Effect of co-adsorber on the lateral intermolecular electronic interactions

With the organic dyes being tightly packed on the mesoporous metal-oxide surface, it is important to investigate the kinetics of the interfacial dynamics as well as the lateral interactions arising from the short intermolecular distances to get a comprehensive understanding of the dye-co-adsorber interactions. We examine the detailed dynamics of the dye in the presence of the reference co-adsorber and the bulky co-adsorber introduced in this work by comparing their characteristics both in solution state as well as adsorbed on a redox inactive zirconia substrate.

Solution studies

The ΔA spectra for the dye and dye+co-adsorber solutions were recorded to identify the characteristic bands and transition energies pertaining to S₁ to S_n excited state absorption.

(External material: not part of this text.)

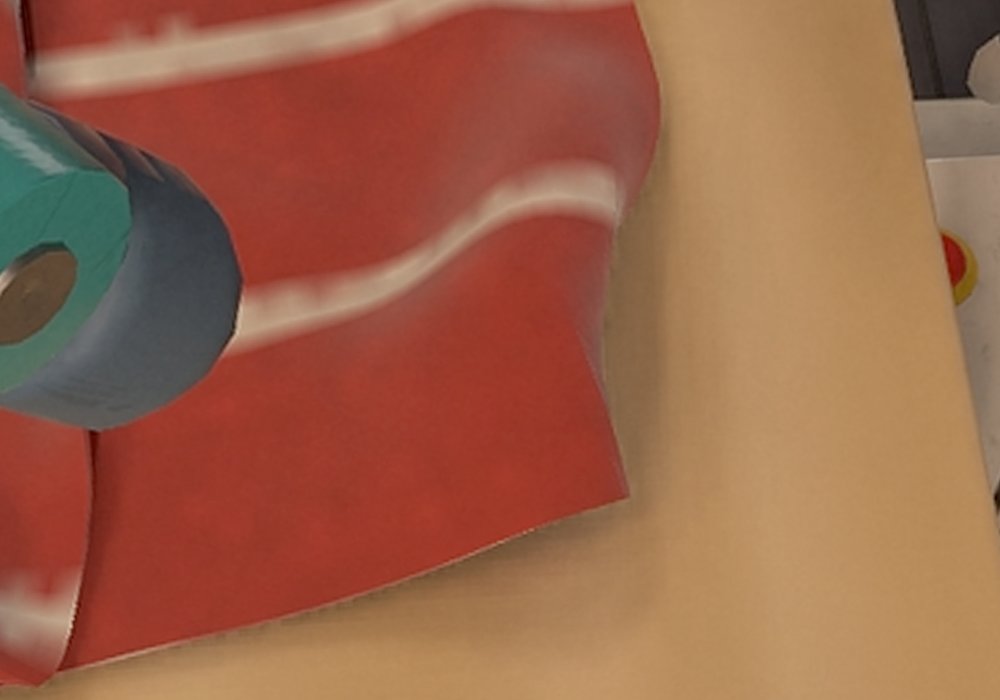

Figure 5a–c shows the fs-TAS spectra at selected delay times for DB solution, DB solution with CDCA co-adsorber, and BIAC03L co-adsorber respectively in the UV-Vis to NIR region (450–750 nm). Concentration of 7 μM for DB dye with (×10 times the co-adsorber) was used to observe the intermolecular behaviors in the solution phase. The delay time only affects the amplitude and not the shape of the ΔA spectra. All samples show ground-state bleaching with peaks at 580 nm which overlap with the ground-state absorption spectra when inverted indicating an S₀ to S₁ transition and the excited state absorptions are superimposed on either side. The solutions with the co-adsorbers—CDCA and BIAC03L exhibit identical features and band shapes and we expect the same in the films as well. The excited state lifetimes obtained from the average multiexponential fits to the transients of the dye provide rising component of 2.1 ps followed by a 23.3 ps decay component in good agreement with previous reports^8,22. In the solutions with co-adsorbers, the average multiexponential fits to the transients of DB+CDCA and DB+BIAC03L provide rising components of 3.26 and 2.8 ps, respectively followed by 40.2 and 38 ps decay components. The decrease in the fitted time components of the pristine dye solution is attributed to new deactivation channels induced by intramolecular charge transfer characteristics of the excited state which leads to the accelerated decay process.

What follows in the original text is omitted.